I am not being emotional, as you suggest. I'm talking about my practical experience and the challenges I face when I use D. And the prevalent attitude of "It's for your own good in the long run, you may not understand it now, but you will one day once you've followed the discussions on the forum and read the new specs!" is not helpful either when you need to get a job done. In the long run this might kill off D. And I'm someone who talks about it, imagine all the frustrated users who silently leave.

I have never encountered any such problems with any other language so far. Something tells me that there's something wrong with how D is managed.
August 25, 2018
On Saturday, 25 August 2018 at 01:43:19 UTC, Walter Bright wrote:
> On 8/24/2018 4:22 PM, tide wrote:
>> struct SomeStruct
>> {
>>      void foo() {
>>          // use SomeStruct
>>      }
>> }
>> 
>> 
>> void broken()
>> {
>>      void function() foo = &SomeStruct.foo;
>>      foo(); // runtime error, isn't actually safe uses wrong calling convention as well
>> }
>> 
>> Not really lack of feature so much as there exists broken code. This has been valid code for god knows how long. At some point it was usable in @safe, but it looks you can't take an address of a member function without "this" as well in safe anymore.
>
>
> That's because it isn't safe. But being able to take the address is important for system work.

Which is my point. Why did you link that article then? It's not safe due to the inherent flaw of D. It shouldn't return a function() type. This is invalid code just outright, the type system could easily be used to prevent this kind of mistake. But instead it relies on the user knowing about the bug in D. Hell like someone else mentioned, if it returned a delegate that would make more sense. But it doesn't for whatever reason. There's a lot of little things like this in D, and from your response you obviously don't give a flying shit about fixing it as you don't even see it as a problem.
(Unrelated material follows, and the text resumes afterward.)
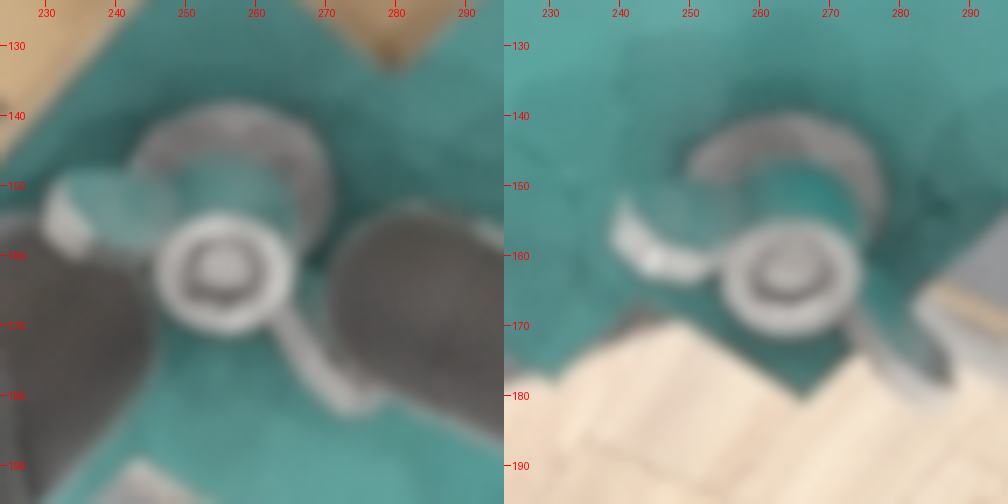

Just disable it in @safe and anyone that needs to write in @system will have to deal with insanity instead of having something reasonable.
August 25, 2018
On 25.08.2018 03:43, Walter Bright wrote:
> On 8/24/2018 4:22 PM, tide wrote:
>> struct SomeStruct
>> {
>>      void foo() {
>>          // use SomeStruct
>>      }
>> }
>>
>>
>> void broken()
>> {
>>      void function() foo = &SomeStruct.foo;
>>      foo(); // runtime error, isn't actually safe uses wrong calling convention as well
>> }
>>
>> Not really lack of feature so much as there exists broken code. This has been valid code for god knows how long. At some point it was usable in @safe, but it looks you can't take an address of a member function without "this" as well in safe anymore.
> 
> 
> That's because it isn't safe. But being able to take the address is important for system work.

So is taking the address of an `int` variable. The analogous point is that the type of `&x` for `x` an `int` should be `int*` (and not e.g. `string*`). D gets this right, and it should be equally obvious that it should get it right for the member function pointer case. (Or at least, not wrong. Using e.g. `void*` instead of an incompatible type would already be an improvement.)
August 25, 2018
On 25/08/18 10:56, Walter Bright wrote:
> On 8/24/2018 6:34 AM, Shachar Shemesh wrote:
>> No, unlike what I suggest, that doesn't work without carefully reviewing every single place you put it to see whether the constructor actually supports destructing a partially constructed object.
> 
> All D objects are default-initialized before the constructor sees it (unlike C++). A destructor should be able to handle a default-initialized object.

I'm not talking about a default initialized object. I'm talking about an object where the constructor started running, but not to completion.

With that said, this statement is, I think, representative of the Lego problem D has. All D objects? Really? Even this one?

struct A {
  int a;

  @disable this();
  @disable init;

  this(int number);
  ~this();
}

If you allow a feature to be disabled, you really need to keep in mind that feature might be well and truly disabled.